Question

In: Accounting

A Company sells two types of lawn mower – the fly-mo and the standard. The selling...

A Company sells two types of lawn mower – the fly-mo and the standard. The selling price of the Fly-mo is $188 and variable costs of $152.80. The Standard sells for $180 with the same variable cost.

Fixed costs are $255,840. The company sells the lawn mowers in equal proportions (i.e. in the same ratio).

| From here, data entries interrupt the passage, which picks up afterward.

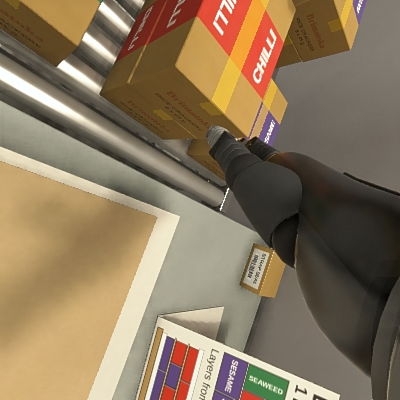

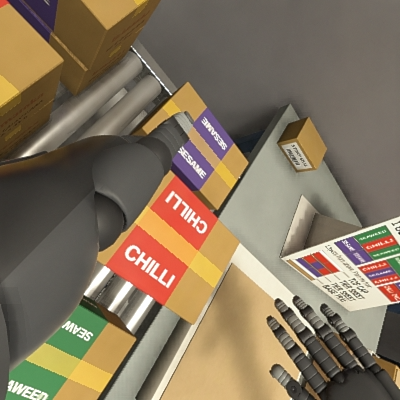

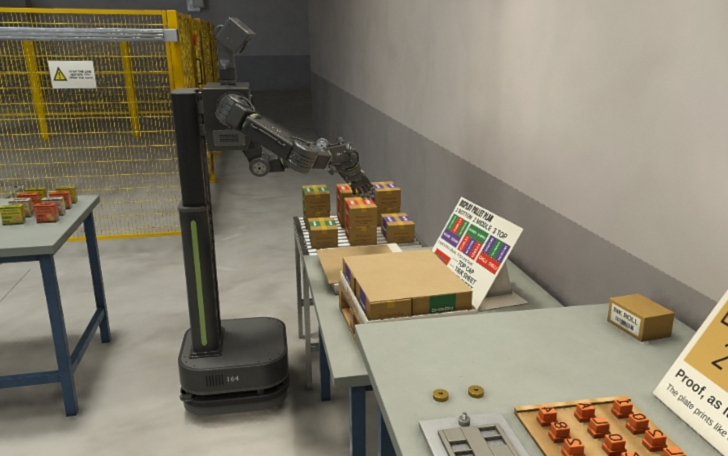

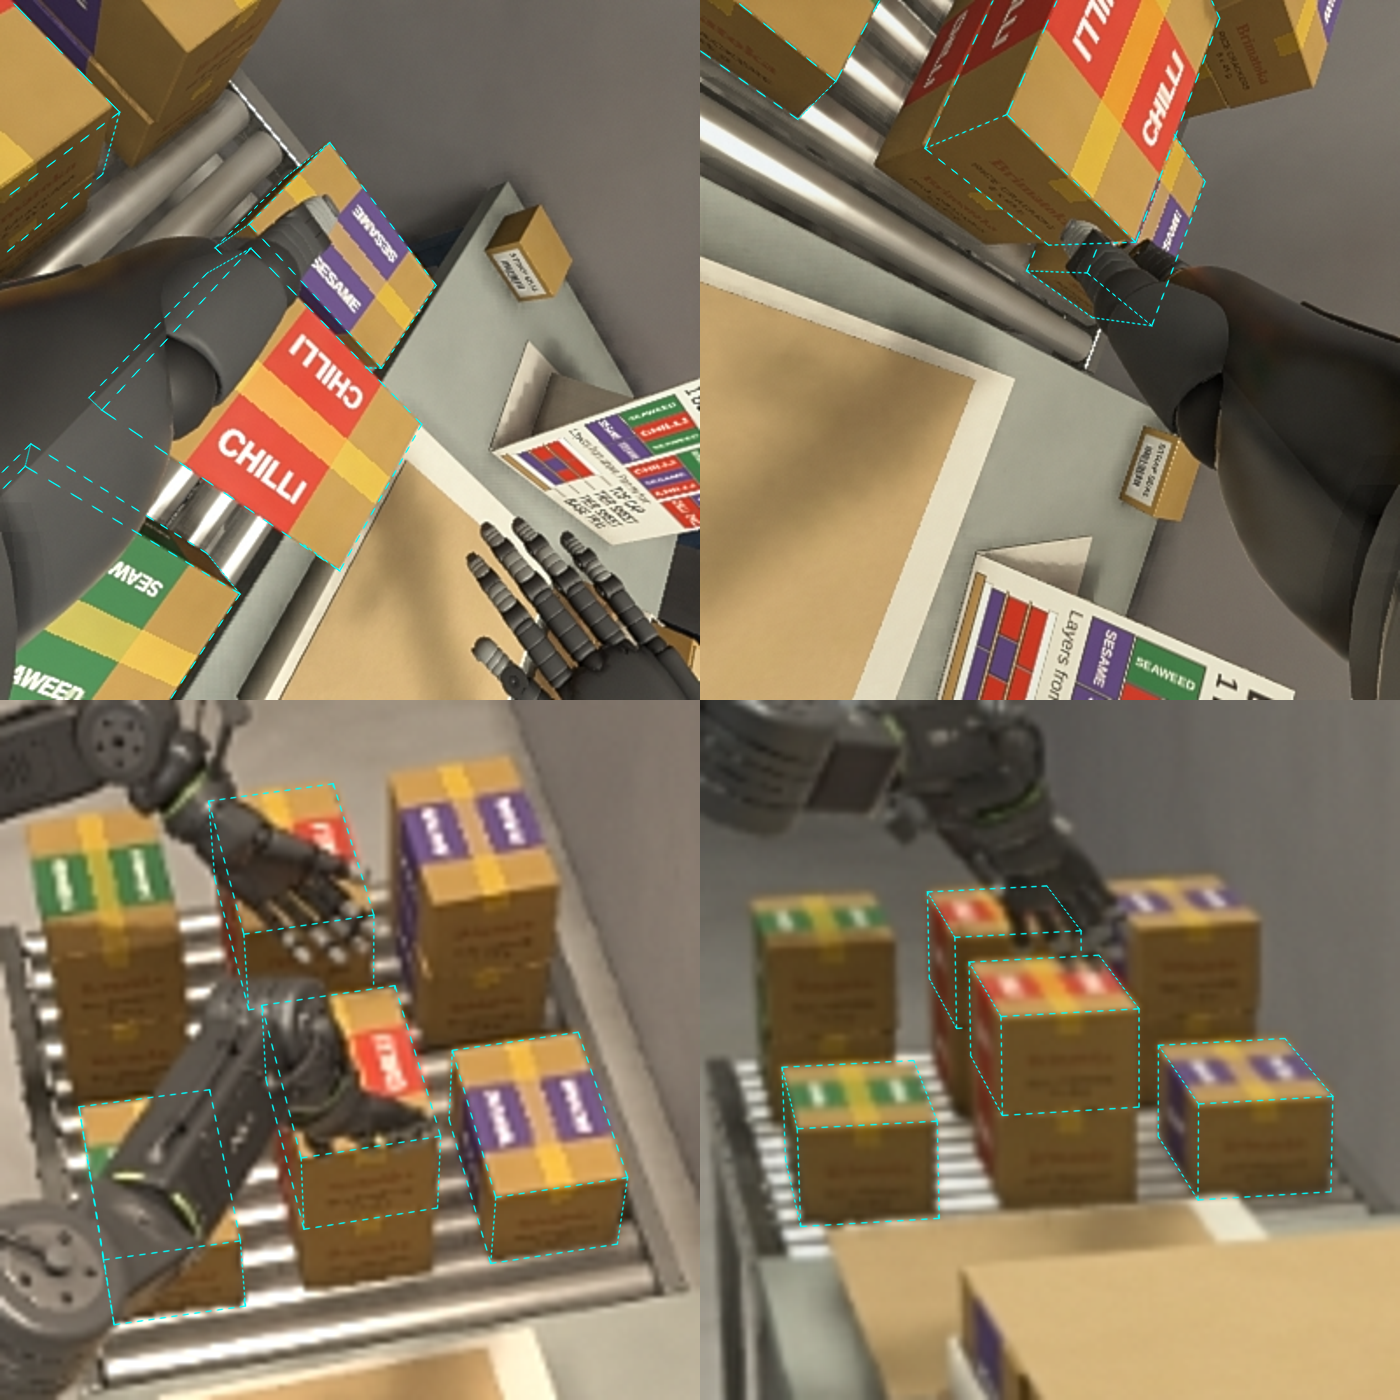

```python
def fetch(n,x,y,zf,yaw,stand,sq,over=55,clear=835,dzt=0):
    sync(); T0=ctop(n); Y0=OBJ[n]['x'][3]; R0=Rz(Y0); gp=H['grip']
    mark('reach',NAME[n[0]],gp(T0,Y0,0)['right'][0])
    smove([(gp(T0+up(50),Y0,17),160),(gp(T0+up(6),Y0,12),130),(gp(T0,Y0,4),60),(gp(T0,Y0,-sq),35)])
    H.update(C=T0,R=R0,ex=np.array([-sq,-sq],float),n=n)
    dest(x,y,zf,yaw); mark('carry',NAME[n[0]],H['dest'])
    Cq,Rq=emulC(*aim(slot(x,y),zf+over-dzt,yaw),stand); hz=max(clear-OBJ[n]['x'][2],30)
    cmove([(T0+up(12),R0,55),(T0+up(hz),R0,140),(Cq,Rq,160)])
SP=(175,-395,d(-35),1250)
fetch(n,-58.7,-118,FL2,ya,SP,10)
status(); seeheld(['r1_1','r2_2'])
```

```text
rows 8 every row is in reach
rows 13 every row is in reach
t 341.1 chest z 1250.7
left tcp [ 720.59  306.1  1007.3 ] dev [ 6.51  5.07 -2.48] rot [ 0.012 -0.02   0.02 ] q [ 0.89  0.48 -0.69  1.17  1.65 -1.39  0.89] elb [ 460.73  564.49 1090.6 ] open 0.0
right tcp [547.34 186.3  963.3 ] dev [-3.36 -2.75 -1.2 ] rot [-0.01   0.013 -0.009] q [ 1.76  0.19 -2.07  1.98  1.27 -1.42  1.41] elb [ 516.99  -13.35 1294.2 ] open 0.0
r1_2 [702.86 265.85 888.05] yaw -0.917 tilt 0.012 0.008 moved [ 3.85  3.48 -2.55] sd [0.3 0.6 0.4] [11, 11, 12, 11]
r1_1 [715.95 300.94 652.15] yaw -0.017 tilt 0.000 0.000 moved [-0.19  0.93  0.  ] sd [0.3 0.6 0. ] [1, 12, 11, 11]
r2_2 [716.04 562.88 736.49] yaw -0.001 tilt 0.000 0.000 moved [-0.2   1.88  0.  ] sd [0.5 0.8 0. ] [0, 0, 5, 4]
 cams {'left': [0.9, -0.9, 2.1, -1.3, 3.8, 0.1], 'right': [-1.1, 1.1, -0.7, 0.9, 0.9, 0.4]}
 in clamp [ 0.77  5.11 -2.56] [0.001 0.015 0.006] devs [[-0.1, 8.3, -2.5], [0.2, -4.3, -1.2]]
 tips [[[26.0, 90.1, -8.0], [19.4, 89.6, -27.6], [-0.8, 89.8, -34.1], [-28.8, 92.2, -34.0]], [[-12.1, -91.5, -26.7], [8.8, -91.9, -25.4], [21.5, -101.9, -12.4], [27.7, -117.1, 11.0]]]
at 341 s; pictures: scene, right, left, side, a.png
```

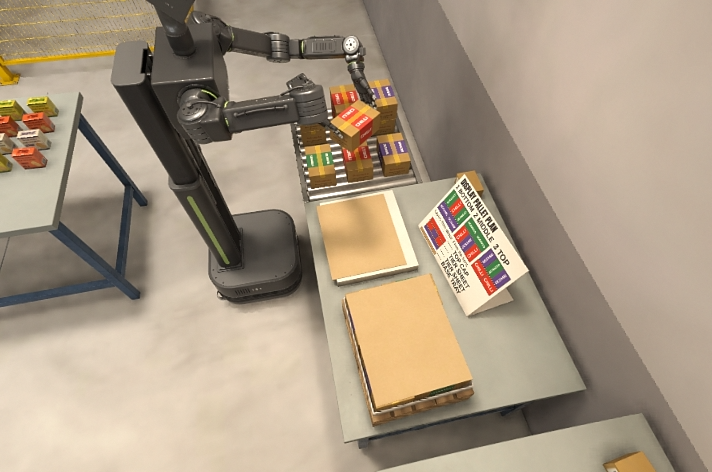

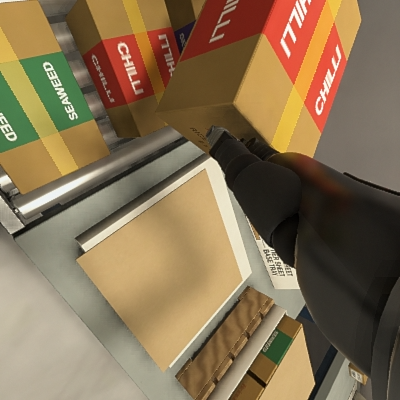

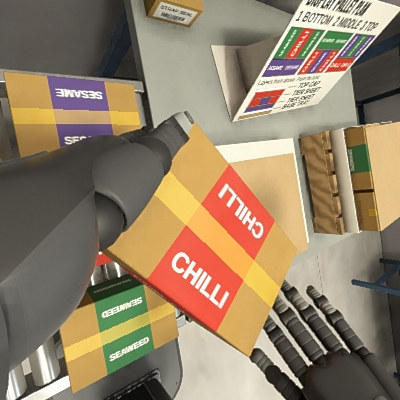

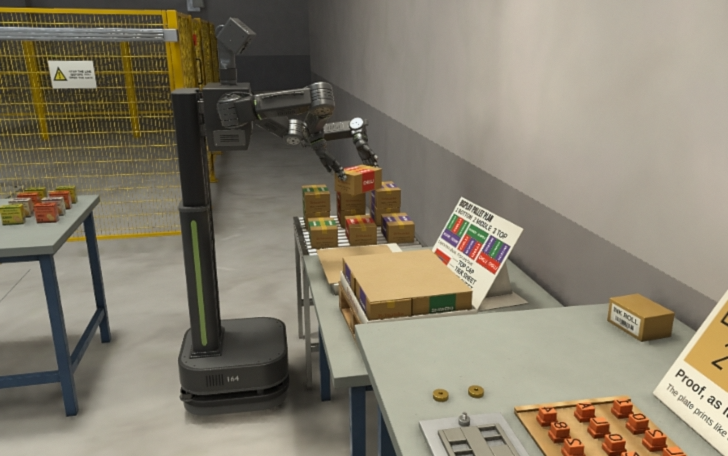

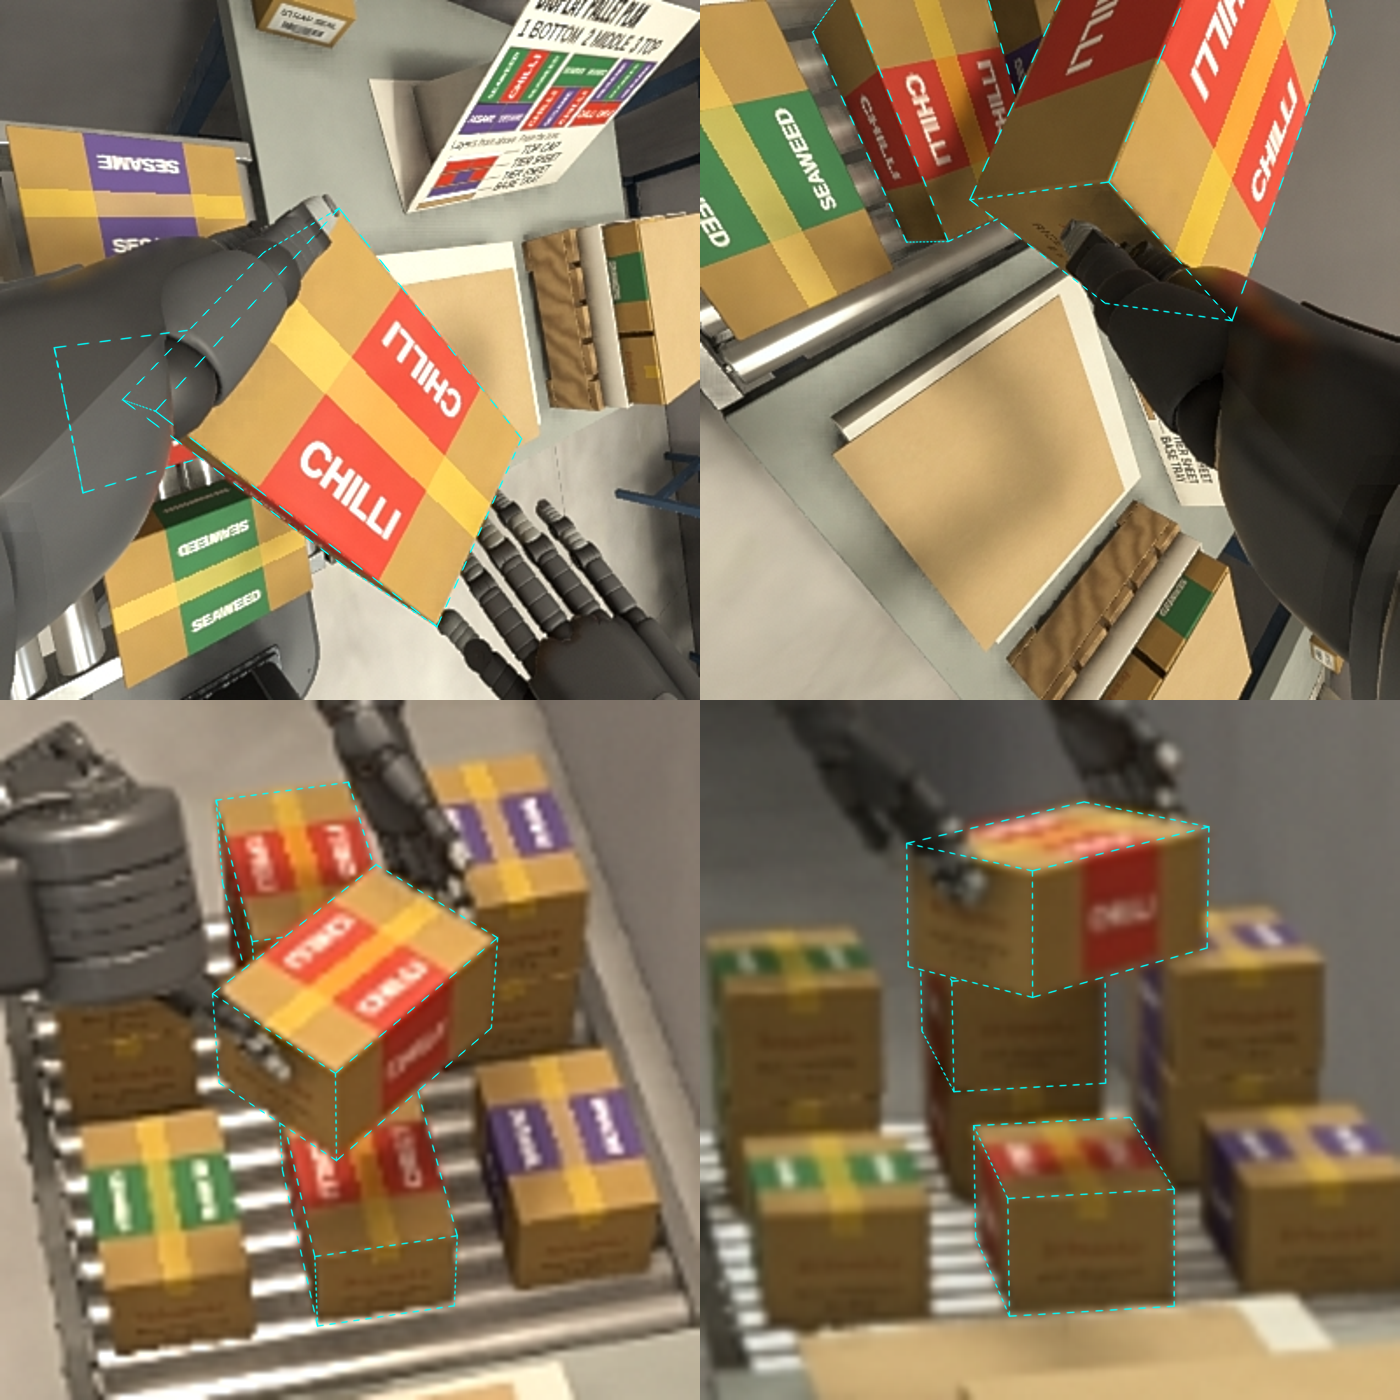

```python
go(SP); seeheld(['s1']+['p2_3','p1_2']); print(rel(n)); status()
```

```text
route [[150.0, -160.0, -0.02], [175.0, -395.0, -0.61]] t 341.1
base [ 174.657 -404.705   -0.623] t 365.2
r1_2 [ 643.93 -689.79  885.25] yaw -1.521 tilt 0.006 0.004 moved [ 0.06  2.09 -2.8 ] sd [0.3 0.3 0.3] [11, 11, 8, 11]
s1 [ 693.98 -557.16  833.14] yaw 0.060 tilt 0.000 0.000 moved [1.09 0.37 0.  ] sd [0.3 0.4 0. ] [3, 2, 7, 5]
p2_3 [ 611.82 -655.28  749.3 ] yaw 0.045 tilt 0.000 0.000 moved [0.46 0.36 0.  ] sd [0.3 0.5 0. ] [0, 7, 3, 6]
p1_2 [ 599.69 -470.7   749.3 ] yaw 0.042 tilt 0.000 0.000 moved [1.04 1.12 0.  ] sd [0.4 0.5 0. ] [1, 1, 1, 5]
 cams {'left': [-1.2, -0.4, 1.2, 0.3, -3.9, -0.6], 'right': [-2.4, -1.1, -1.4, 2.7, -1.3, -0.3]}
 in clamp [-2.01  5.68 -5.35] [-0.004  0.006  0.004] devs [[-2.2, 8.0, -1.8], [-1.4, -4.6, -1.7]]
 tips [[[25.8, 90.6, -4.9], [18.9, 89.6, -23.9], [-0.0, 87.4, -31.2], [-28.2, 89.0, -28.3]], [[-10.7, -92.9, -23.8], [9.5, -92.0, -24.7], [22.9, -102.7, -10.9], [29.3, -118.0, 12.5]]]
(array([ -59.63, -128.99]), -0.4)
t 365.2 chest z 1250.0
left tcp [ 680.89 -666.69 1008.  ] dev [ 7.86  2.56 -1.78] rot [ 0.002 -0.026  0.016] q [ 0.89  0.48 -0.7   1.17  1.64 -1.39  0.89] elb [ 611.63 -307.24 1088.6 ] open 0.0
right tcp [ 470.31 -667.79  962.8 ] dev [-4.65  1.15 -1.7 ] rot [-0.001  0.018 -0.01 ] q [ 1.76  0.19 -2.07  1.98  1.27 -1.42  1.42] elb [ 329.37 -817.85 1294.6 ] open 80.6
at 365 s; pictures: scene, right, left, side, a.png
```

  1. What is break-even point in units (number of lawn mowers)?
  2. What is break-even point in sales (in US$)?
  3. Create a contribution income statement for break-even point.
  4. How much would the variable cost per unit of the Standard have to change before it had the same break-even point as the Fly-mo?
  5. How many units need to be sold if only Standards are sold with fixed costs of $316,800 and a profit of $36,800 is required?
  6. After installing a more sophisticated costing system Slash & Burn realises that the fixed costs of only selling the Standard are $350,460. If the variable costs of the Standard decreased by 10% and the fixed costs then increase by 10%, what would be the new break-even point for the standard in units?
  7. Why is contribution margin a useful tool for management accountants in decision-making situations like price setting and accepting or rejecting special orders?

Solutions

Expert Solution

Fly Mo Standard
Selling Price 188 180
Variable Costs 152.8 152.8
Fixed Cost 255840
Ratio of Units Sold 1 1
Contribution Margin 35.2 27.2
Breakeven point (Units) 7268.18 9405.88
Contribution margin ratio 0.19 0.15
Breakeven point (Sales) 1366418.18 1693058.82
Breakeven point (Units) = Fixed cost/ contribution margin
Contribution Margin = Sales - Variable costs
Contribution Margin(Fly Mo) = 188-152.8 = 35.2
Contribution Margin(Standard) = 180-152.8 = 27.2
Breakeven point in sales = Fixed Expenses / Contribution margin ratio
Contribution Margin ratio = [(Sales-Variable Expense)/Sales]*100
Income Statement
Formula Fly Mo Standard
Sales Selling Price * Breakeven Units 1366418.182 1693058.824
Less:Variable Costs Variable Costs * Breakeven Units 1110578.182 1437218.824
Contribution Margin 255840 255840
Less: Fixed Costs 255840 255840
Income before Taxes 0 0
Fly Mo Standard
Selling Price 188 180
Variable Costs 152.8 146.298
Fixed Cost 255840
Ratio of Units Sold 1 1
Contribution Margin 35.2 33.702
Breakeven point (Units) 7268.18 7591.24
Contribution margin ratio 0.19 0.19
Breakeven point (Sales) 1366418.18 1366423.36

Variable Costs are decresed by 152.8 - 146.298 = 6.502

Profit = Sales - Variable Cost - Fixed Cost

36800 = 180*Units - 152.8*Units - 316800

36800 = 27.2 units - 316800

No. of Standard Units = 13000

Standard
Selling Price 180
Variable Costs 137.52
Fixed Cost 385506
Contribution Margin 42.48
Breakeven point (Units) 9075.00
Contribution margin ratio 0.24
Breakeven point (Sales) 1633500.00

Variable costs = 152.8 - 10%

Fixed Cost = 350460+10%

Contribution Margin is useful tool because one is able to recover variable costs. Fixed costs were otherwise being spent only without neworder also and can be recovered by regular business. If special orders are received we see the contribution margin. If it increases accept the order and if it doesnt reject the order.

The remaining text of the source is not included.